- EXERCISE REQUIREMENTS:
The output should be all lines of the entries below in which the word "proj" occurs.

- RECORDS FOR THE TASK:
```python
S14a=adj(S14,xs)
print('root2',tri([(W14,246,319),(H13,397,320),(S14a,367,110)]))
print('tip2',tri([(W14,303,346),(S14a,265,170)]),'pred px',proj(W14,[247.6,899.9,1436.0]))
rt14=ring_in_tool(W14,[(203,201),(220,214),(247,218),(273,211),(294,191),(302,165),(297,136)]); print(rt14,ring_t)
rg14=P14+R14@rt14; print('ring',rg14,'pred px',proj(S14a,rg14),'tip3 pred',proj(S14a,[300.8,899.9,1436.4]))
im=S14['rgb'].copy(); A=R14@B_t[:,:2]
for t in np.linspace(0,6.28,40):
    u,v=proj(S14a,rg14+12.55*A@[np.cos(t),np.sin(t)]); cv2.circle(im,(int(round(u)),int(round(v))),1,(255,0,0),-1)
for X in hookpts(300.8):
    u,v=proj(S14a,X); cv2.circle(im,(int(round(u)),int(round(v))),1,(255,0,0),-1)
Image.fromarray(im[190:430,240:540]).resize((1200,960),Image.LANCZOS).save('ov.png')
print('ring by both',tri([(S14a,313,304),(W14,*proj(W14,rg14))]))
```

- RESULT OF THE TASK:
print('tip2',tri([(W14,303,346),(S14a,265,170)]),'pred px',proj(W14,[247.6,899.9,1436.0]))
rg14=P14+R14@rt14; print('ring',rg14,'pred px',proj(S14a,rg14),'tip3 pred',proj(S14a,[300.8,899.9,1436.4]))
    u,v=proj(S14a,rg14+12.55*A@[np.cos(t),np.sin(t)]); cv2.circle(im,(int(round(u)),int(round(v))),1,(255,0,0),-1)
    u,v=proj(S14a,X); cv2.circle(im,(int(round(u)),int(round(v))),1,(255,0,0),-1)
print('ring by both',tri([(S14a,313,304),(W14,*proj(W14,rg14))]))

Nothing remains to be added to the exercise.